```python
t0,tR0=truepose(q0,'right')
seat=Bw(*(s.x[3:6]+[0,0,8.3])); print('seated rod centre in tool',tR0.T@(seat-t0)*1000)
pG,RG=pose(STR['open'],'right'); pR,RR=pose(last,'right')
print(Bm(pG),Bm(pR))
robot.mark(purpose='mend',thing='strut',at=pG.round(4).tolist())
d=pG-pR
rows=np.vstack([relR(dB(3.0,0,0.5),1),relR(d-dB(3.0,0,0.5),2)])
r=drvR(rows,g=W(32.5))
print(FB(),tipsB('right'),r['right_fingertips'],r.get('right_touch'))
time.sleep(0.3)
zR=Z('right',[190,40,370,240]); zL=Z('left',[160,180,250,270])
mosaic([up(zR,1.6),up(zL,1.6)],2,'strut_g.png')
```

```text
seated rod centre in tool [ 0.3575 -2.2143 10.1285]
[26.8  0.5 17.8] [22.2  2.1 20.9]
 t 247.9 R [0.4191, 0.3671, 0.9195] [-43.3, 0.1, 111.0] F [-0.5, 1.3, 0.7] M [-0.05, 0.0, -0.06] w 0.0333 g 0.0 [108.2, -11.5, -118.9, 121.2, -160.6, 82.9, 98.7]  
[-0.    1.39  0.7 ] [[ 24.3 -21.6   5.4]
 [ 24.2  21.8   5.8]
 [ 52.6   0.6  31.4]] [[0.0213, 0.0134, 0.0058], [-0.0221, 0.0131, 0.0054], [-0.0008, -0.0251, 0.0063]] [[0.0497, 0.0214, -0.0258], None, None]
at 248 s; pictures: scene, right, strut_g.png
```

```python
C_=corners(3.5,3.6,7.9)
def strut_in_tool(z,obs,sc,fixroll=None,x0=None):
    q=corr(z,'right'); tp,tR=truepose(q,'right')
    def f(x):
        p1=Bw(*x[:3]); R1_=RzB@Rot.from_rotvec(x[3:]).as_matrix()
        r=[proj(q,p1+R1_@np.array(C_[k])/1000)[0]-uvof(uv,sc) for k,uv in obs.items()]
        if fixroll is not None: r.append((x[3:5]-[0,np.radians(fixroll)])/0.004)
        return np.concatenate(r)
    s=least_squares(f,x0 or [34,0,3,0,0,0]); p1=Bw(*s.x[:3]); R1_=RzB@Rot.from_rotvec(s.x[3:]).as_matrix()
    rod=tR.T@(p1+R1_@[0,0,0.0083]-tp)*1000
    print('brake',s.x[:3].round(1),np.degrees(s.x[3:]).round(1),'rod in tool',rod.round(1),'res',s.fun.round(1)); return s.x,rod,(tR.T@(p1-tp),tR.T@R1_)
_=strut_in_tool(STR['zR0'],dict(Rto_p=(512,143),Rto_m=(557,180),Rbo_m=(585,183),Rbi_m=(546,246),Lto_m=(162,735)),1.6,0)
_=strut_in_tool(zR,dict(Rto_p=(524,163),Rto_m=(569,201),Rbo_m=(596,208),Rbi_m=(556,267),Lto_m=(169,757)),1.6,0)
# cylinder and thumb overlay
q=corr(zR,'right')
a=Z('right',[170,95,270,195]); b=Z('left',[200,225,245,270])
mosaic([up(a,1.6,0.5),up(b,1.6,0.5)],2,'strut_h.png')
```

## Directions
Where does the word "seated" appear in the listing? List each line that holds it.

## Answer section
seat=Bw(*(s.x[3:6]+[0,0,8.3])); print('seated rod centre in tool',tR0.T@(seat-t0)*1000)
seated rod centre in tool [ 0.3575 -2.2143 10.1285]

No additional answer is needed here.